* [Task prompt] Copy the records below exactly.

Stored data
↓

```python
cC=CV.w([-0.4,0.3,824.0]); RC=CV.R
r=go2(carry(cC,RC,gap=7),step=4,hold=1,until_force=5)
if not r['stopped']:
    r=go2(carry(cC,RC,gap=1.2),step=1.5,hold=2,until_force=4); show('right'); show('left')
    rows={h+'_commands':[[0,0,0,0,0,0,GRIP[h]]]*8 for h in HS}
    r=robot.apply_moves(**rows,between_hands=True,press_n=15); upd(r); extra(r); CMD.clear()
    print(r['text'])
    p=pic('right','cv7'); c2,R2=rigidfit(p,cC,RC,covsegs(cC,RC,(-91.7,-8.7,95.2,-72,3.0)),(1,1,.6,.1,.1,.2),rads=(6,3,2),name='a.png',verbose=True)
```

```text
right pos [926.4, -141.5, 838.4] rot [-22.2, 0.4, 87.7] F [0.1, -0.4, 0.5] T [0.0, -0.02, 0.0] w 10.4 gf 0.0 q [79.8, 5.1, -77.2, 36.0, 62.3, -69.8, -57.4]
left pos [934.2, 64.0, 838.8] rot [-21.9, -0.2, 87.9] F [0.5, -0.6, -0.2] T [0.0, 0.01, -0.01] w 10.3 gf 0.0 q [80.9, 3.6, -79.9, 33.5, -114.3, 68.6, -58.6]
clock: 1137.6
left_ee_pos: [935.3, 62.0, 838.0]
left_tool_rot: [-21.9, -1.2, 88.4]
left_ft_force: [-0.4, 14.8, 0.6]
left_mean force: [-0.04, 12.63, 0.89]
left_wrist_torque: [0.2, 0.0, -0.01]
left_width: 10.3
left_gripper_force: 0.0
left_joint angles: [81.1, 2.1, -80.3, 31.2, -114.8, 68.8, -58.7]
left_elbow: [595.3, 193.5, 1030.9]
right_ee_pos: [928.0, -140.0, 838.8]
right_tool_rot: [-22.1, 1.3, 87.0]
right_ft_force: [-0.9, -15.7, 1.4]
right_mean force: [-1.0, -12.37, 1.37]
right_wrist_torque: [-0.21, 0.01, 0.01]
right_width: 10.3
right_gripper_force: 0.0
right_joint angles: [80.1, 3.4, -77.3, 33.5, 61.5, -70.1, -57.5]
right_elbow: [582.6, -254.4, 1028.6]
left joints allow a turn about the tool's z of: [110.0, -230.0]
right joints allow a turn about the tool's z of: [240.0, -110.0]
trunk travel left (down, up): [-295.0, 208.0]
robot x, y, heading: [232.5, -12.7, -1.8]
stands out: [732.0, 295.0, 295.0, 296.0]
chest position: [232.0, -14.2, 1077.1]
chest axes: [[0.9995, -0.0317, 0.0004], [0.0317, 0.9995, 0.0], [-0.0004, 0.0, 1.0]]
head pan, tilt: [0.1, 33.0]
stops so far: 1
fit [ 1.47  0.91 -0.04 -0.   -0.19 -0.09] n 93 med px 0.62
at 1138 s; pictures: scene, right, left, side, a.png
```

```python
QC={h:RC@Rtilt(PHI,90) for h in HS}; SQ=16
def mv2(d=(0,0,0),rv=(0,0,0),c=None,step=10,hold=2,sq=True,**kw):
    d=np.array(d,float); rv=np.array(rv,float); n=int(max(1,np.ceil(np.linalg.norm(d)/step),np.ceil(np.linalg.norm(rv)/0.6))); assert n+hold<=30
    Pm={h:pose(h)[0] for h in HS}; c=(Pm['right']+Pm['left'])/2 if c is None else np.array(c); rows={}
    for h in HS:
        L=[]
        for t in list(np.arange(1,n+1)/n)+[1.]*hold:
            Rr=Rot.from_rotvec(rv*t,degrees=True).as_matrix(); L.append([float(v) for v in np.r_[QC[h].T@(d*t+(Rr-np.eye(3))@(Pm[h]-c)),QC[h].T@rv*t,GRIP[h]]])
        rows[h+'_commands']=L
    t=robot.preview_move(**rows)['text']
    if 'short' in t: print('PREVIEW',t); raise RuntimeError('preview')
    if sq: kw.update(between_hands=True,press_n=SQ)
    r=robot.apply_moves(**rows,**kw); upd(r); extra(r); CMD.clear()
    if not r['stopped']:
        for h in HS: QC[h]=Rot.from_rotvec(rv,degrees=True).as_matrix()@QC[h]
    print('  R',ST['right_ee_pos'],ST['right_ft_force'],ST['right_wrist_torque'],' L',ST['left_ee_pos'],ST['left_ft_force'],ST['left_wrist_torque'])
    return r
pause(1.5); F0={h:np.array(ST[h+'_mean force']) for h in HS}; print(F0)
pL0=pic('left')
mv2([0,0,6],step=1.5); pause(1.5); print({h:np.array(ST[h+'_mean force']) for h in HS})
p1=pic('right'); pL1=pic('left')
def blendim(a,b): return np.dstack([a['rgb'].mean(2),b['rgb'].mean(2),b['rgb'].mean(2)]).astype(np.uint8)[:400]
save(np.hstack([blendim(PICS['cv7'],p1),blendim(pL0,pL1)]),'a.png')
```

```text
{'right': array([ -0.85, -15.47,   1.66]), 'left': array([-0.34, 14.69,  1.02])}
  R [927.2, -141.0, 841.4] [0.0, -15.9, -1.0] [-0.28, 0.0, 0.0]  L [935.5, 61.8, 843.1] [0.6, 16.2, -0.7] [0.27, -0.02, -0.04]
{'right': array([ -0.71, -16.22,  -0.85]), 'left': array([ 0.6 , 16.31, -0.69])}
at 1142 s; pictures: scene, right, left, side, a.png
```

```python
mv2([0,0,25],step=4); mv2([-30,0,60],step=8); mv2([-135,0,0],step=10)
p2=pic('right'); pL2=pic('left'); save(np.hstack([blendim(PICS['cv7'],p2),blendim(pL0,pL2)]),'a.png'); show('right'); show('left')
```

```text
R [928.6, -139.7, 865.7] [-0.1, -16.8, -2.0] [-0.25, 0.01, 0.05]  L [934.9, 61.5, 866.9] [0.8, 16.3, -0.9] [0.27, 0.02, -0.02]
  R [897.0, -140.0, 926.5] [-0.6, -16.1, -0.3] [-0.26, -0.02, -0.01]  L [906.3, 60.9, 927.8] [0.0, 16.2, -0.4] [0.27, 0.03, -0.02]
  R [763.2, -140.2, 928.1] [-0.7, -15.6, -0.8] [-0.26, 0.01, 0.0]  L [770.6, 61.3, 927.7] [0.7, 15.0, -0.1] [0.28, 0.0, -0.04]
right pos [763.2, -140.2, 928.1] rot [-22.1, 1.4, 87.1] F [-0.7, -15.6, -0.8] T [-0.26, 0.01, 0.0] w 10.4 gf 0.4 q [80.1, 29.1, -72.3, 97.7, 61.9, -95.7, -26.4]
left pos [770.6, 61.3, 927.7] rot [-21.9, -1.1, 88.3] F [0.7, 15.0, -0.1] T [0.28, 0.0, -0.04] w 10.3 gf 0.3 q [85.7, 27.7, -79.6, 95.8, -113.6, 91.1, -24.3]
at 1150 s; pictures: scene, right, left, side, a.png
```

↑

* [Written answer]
```python
cC=CV.w([-0.4,0.3,824.0]); RC=CV.R
r=go2(carry(cC,RC,gap=7),step=4,hold=1,until_force=5)
if not r['stopped']:
    r=go2(carry(cC,RC,gap=1.2),step=1.5,hold=2,until_force=4); show('right'); show('left')
    rows={h+'_commands':[[0,0,0,0,0,0,GRIP[h]]]*8 for h in HS}
    r=robot.apply_moves(**rows,between_hands=True,press_n=15); upd(r); extra(r); CMD.clear()
    print(r['text'])
    p=pic('right','cv7'); c2,R2=rigidfit(p,cC,RC,covsegs(cC,RC,(-91.7,-8.7,95.2,-72,3.0)),(1,1,.6,.1,.1,.2),rads=(6,3,2),name='a.png',verbose=True)
```

```text
right pos [926.4, -141.5, 838.4] rot [-22.2, 0.4, 87.7] F [0.1, -0.4, 0.5] T [0.0, -0.02, 0.0] w 10.4 gf 0.0 q [79.8, 5.1, -77.2, 36.0, 62.3, -69.8, -57.4]
left pos [934.2, 64.0, 838.8] rot [-21.9, -0.2, 87.9] F [0.5, -0.6, -0.2] T [0.0, 0.01, -0.01] w 10.3 gf 0.0 q [80.9, 3.6, -79.9, 33.5, -114.3, 68.6, -58.6]
clock: 1137.6
left_ee_pos: [935.3, 62.0, 838.0]
left_tool_rot: [-21.9, -1.2, 88.4]
left_ft_force: [-0.4, 14.8, 0.6]
left_mean force: [-0.04, 12.63, 0.89]
left_wrist_torque: [0.2, 0.0, -0.01]
left_width: 10.3
left_gripper_force: 0.0
left_joint angles: [81.1, 2.1, -80.3, 31.2, -114.8, 68.8, -58.7]
left_elbow: [595.3, 193.5, 1030.9]
right_ee_pos: [928.0, -140.0, 838.8]
right_tool_rot: [-22.1, 1.3, 87.0]
right_ft_force: [-0.9, -15.7, 1.4]
right_mean force: [-1.0, -12.37, 1.37]
right_wrist_torque: [-0.21, 0.01, 0.01]
right_width: 10.3
right_gripper_force: 0.0
right_joint angles: [80.1, 3.4, -77.3, 33.5, 61.5, -70.1, -57.5]
right_elbow: [582.6, -254.4, 1028.6]
left joints allow a turn about the tool's z of: [110.0, -230.0]
right joints allow a turn about the tool's z of: [240.0, -110.0]
trunk travel left (down, up): [-295.0, 208.0]
robot x, y, heading: [232.5, -12.7, -1.8]
stands out: [732.0, 295.0, 295.0, 296.0]
chest position: [232.0, -14.2, 1077.1]
chest axes: [[0.9995, -0.0317, 0.0004], [0.0317, 0.9995, 0.0], [-0.0004, 0.0, 1.0]]
head pan, tilt: [0.1, 33.0]
stops so far: 1
fit [ 1.47  0.91 -0.04 -0.   -0.19 -0.09] n 93 med px 0.62
at 1138 s; pictures: scene, right, left, side, a.png
```

```python
QC={h:RC@Rtilt(PHI,90) for h in HS}; SQ=16
def mv2(d=(0,0,0),rv=(0,0,0),c=None,step=10,hold=2,sq=True,**kw):
    d=np.array(d,float); rv=np.array(rv,float); n=int(max(1,np.ceil(np.linalg.norm(d)/step),np.ceil(np.linalg.norm(rv)/0.6))); assert n+hold<=30
    Pm={h:pose(h)[0] for h in HS}; c=(Pm['right']+Pm['left'])/2 if c is None else np.array(c); rows={}
    for h in HS:
        L=[]
        for t in list(np.arange(1,n+1)/n)+[1.]*hold:
            Rr=Rot.from_rotvec(rv*t,degrees=True).as_matrix(); L.append([float(v) for v in np.r_[QC[h].T@(d*t+(Rr-np.eye(3))@(Pm[h]-c)),QC[h].T@rv*t,GRIP[h]]])
        rows[h+'_commands']=L
    t=robot.preview_move(**rows)['text']
    if 'short' in t: print('PREVIEW',t); raise RuntimeError('preview')
    if sq: kw.update(between_hands=True,press_n=SQ)
    r=robot.apply_moves(**rows,**kw); upd(r); extra(r); CMD.clear()
    if not r['stopped']:
        for h in HS: QC[h]=Rot.from_rotvec(rv,degrees=True).as_matrix()@QC[h]
    print('  R',ST['right_ee_pos'],ST['right_ft_force'],ST['right_wrist_torque'],' L',ST['left_ee_pos'],ST['left_ft_force'],ST['left_wrist_torque'])
    return r
pause(1.5); F0={h:np.array(ST[h+'_mean force']) for h in HS}; print(F0)
pL0=pic('left')
mv2([0,0,6],step=1.5); pause(1.5); print({h:np.array(ST[h+'_mean force']) for h in HS})
p1=pic('right'); pL1=pic('left')
def blendim(a,b): return np.dstack([a['rgb'].mean(2),b['rgb'].mean(2),b['rgb'].mean(2)]).astype(np.uint8)[:400]
save(np.hstack([blendim(PICS['cv7'],p1),blendim(pL0,pL1)]),'a.png')
```

```text
{'right': array([ -0.85, -15.47,   1.66]), 'left': array([-0.34, 14.69,  1.02])}
  R [927.2, -141.0, 841.4] [0.0, -15.9, -1.0] [-0.28, 0.0, 0.0]  L [935.5, 61.8, 843.1] [0.6, 16.2, -0.7] [0.27, -0.02, -0.04]
{'right': array([ -0.71, -16.22,  -0.85]), 'left': array([ 0.6 , 16.31, -0.69])}
at 1142 s; pictures: scene, right, left, side, a.png
```

```python
mv2([0,0,25],step=4); mv2([-30,0,60],step=8); mv2([-135,0,0],step=10)
p2=pic('right'); pL2=pic('left'); save(np.hstack([blendim(PICS['cv7'],p2),blendim(pL0,pL2)]),'a.png'); show('right'); show('left')
```

```text
R [928.6, -139.7, 865.7] [-0.1, -16.8, -2.0] [-0.25, 0.01, 0.05]  L [934.9, 61.5, 866.9] [0.8, 16.3, -0.9] [0.27, 0.02, -0.02]
  R [897.0, -140.0, 926.5] [-0.6, -16.1, -0.3] [-0.26, -0.02, -0.01]  L [906.3, 60.9, 927.8] [0.0, 16.2, -0.4] [0.27, 0.03, -0.02]
  R [763.2, -140.2, 928.1] [-0.7, -15.6, -0.8] [-0.26, 0.01, 0.0]  L [770.6, 61.3, 927.7] [0.7, 15.0, -0.1] [0.28, 0.0, -0.04]
right pos [763.2, -140.2, 928.1] rot [-22.1, 1.4, 87.1] F [-0.7, -15.6, -0.8] T [-0.26, 0.01, 0.0] w 10.4 gf 0.4 q [80.1, 29.1, -72.3, 97.7, 61.9, -95.7, -26.4]
left pos [770.6, 61.3, 927.7] rot [-21.9, -1.1, 88.3] F [0.7, 15.0, -0.1] T [0.28, 0.0, -0.04] w 10.3 gf 0.3 q [85.7, 27.7, -79.6, 95.8, -113.6, 91.1, -24.3]
at 1150 s; pictures: scene, right, left, side, a.png
```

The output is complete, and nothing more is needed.